Google Drive und Co: Was ist eine Cloud?

Eine Cloud (die “Wolke”, jetzt auf Speicherdienste bezogen, hehe), beispielsweise à la Dropbox, ist im Grunde vergleichbar mit einem FTP- oder Webspace, jedoch mit dem Unterschied, dass viele Cloud-Dienste das Synchronisieren bzw. Abgleichen von Dateien zwischen Cloud und Computer selbstständig managen, mit kleinen Helfer-Programmen automatisieren und somit sehr vereinfachen.

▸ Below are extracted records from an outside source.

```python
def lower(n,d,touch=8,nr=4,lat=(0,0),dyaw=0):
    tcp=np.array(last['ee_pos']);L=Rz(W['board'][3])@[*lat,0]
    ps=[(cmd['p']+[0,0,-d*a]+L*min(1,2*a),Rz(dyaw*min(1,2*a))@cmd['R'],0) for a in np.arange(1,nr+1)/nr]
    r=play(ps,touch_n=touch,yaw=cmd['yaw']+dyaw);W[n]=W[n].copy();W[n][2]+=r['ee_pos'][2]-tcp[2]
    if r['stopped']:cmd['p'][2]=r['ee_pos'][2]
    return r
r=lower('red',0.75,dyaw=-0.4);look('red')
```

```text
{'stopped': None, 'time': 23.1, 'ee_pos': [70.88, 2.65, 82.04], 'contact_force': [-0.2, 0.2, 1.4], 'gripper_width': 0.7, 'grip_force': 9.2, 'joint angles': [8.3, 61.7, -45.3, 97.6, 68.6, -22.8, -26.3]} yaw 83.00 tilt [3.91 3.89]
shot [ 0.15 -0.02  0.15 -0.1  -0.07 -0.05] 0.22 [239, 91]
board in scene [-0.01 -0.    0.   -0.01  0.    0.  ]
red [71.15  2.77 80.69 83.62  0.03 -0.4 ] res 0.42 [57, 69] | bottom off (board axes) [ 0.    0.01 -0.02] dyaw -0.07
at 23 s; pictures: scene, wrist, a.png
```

Auch lagert die persönliche Cloud in der Regel nicht auf einem einzelnen Server sondern verteilt sich gleichmäßig auf viele Server, was einen Datenverlust bzw. einen Systemausfall sehr unwahrscheinlich macht.

Manche Cloud-Dienste spezialisieren sich auf das Abgleichen und Teilen von Dateien zwischen mehreren Computern. Bei anderen Anbieter wiederum steht das Sichern bzw. Backupen von Daten im Vordergrund.

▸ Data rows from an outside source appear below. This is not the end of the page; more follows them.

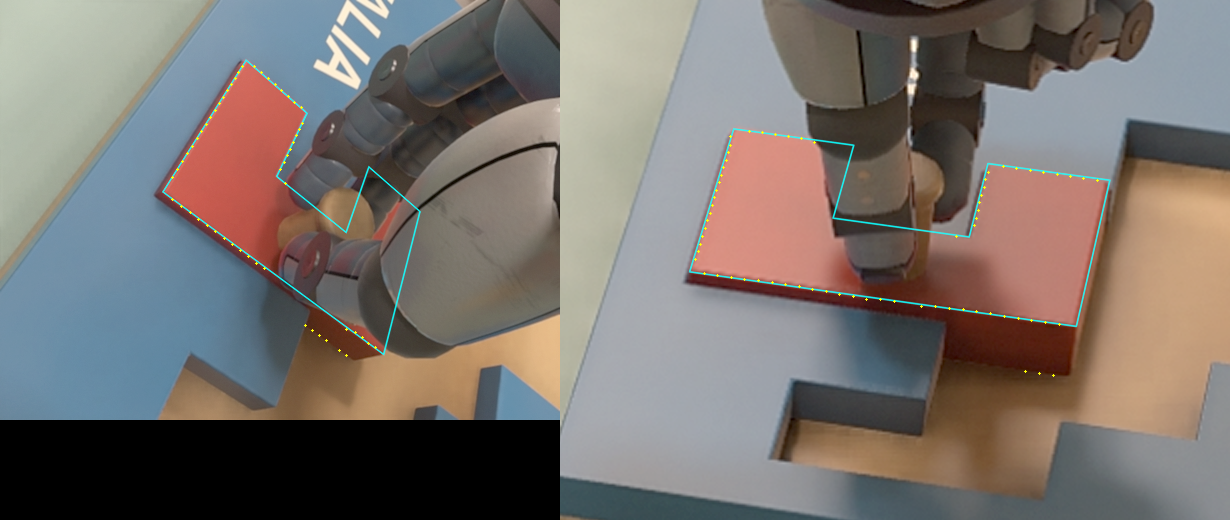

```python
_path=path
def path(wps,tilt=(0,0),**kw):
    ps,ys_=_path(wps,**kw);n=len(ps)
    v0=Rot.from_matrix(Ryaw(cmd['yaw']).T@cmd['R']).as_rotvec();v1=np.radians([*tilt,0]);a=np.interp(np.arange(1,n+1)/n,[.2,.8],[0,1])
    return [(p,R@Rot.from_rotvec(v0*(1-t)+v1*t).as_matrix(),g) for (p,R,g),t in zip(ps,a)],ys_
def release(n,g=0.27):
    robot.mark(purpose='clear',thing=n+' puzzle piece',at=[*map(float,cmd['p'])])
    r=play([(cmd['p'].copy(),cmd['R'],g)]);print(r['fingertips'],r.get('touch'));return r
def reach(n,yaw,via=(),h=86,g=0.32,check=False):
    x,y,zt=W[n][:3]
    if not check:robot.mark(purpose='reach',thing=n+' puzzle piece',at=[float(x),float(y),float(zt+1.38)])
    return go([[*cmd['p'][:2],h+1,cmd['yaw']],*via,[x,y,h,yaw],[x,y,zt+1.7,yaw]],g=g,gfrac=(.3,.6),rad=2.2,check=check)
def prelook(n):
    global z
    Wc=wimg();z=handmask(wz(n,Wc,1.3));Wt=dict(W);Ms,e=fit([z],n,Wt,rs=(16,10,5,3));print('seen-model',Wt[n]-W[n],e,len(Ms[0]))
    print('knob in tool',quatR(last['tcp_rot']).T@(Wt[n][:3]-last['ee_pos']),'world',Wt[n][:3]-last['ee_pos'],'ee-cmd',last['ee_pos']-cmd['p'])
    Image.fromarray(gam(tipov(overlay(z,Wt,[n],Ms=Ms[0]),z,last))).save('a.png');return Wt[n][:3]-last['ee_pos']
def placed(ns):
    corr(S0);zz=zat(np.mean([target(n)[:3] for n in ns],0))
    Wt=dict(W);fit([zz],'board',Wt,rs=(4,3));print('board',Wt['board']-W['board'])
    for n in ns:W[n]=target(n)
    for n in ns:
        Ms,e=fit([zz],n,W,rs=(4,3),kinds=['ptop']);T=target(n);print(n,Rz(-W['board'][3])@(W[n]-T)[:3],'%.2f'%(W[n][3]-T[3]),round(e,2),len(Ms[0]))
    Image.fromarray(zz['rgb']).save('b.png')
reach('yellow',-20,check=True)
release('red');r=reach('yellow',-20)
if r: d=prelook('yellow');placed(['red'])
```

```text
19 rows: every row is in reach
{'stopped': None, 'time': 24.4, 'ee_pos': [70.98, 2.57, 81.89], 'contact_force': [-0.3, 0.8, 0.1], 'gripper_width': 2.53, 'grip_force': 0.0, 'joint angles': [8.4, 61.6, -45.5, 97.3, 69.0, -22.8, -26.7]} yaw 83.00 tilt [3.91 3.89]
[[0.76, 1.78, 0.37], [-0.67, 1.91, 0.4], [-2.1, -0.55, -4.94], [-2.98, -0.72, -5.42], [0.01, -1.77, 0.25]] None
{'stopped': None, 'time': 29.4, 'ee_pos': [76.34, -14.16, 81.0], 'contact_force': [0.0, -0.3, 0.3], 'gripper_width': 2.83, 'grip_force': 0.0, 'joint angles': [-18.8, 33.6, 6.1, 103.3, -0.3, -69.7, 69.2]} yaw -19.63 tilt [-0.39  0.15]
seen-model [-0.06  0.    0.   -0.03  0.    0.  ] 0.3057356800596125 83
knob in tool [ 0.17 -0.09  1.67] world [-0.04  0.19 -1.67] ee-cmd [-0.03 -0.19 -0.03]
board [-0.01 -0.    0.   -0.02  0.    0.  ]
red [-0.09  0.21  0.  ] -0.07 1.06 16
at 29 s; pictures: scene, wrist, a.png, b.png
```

Im Grunde funktionieren aber alle Cloud-Dienste gleich. Man wählt einzelne Dateien oder ganze Ordner für das Hochladen in die eigene Cloud aus.

Hierzu werden in der Regel die zu synchronisierenden Dateien wiederum in einen speziellen Synchronisations-Ordner auf der eigenen Festplatte gelegt.

Das jeweilige Helfer-Programm überwacht diesen Synchronisations-Ordner, erkennt Änderungen in diesem Ordner und gleicht dessen Inhalt mit dem Inhalt der eigenen Cloud ab. So hat man dann im Idealfall auf allen Computer, Smartphones und Tablets, die mit der eigenen Cloud verbunden sind, dieselben Dateien zur Verfügung.

Fast alle derzeit populären Dienste bieten auch Web-Applikationen und Smartphone-Apps für den plattformübergreifenden und unkomplizierten Zugriff auf die eigene Cloud.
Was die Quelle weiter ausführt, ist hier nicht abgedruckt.